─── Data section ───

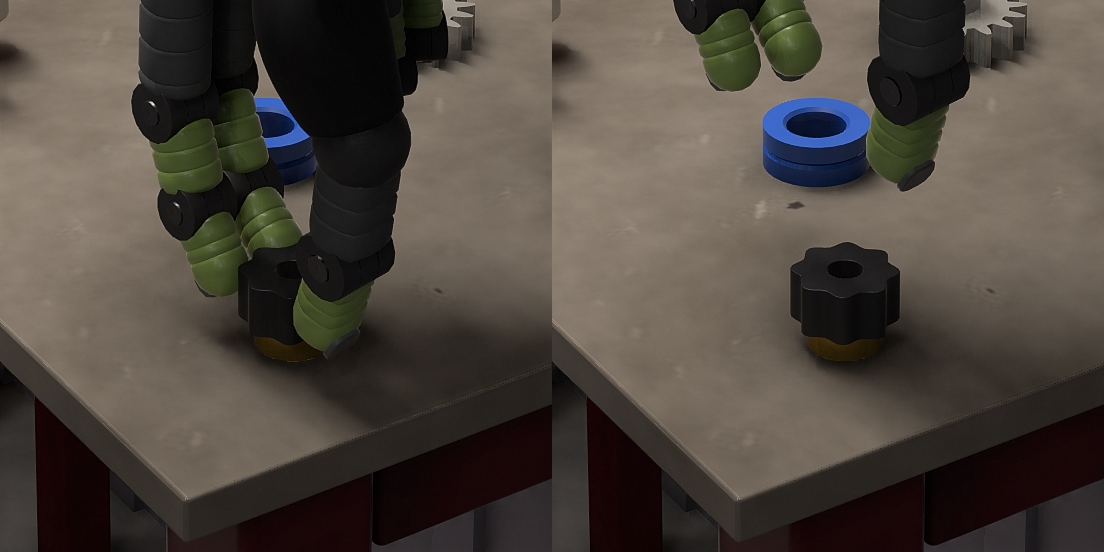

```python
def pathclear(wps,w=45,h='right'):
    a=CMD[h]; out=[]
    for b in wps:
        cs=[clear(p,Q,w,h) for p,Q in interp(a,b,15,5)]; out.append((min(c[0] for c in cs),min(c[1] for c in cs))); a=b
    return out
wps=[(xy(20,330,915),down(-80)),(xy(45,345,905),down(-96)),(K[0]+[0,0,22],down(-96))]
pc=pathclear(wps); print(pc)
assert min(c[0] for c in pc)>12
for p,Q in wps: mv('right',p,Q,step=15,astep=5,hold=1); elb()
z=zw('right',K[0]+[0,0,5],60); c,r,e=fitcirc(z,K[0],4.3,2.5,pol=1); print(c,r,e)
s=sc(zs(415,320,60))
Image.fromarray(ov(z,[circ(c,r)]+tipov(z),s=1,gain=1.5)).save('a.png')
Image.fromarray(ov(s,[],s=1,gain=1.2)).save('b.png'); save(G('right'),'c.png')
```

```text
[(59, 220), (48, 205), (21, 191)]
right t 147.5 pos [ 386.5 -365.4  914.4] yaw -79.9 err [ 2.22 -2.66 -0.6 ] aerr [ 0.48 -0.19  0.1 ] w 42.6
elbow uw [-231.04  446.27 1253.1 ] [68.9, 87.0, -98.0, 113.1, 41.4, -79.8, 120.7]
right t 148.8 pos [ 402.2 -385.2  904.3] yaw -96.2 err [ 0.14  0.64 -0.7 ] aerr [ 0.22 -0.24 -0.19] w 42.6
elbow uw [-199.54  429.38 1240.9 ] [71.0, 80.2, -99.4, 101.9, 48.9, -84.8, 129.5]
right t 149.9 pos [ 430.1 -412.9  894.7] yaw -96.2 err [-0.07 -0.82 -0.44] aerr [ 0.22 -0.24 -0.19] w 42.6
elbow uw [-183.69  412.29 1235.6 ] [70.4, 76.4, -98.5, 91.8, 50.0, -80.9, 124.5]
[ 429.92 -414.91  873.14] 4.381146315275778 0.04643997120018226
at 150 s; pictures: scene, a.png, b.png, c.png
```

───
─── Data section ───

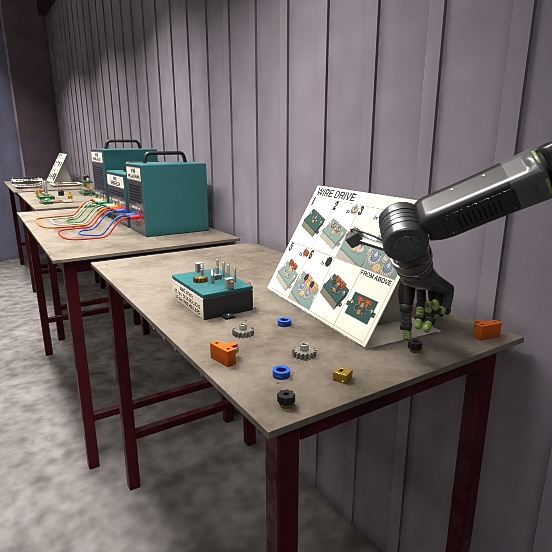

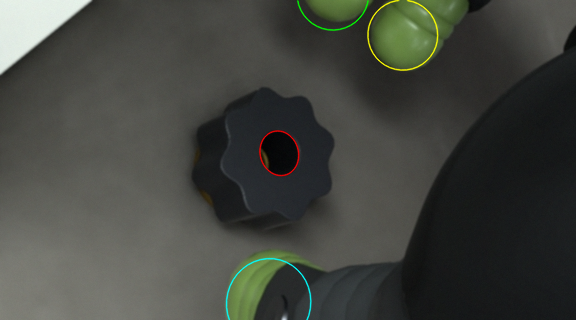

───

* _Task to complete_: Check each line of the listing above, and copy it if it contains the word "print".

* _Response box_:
pc=pathclear(wps); print(pc)
z=zw('right',K[0]+[0,0,5],60); c,r,e=fitcirc(z,K[0],4.3,2.5,pol=1); print(c,r,e)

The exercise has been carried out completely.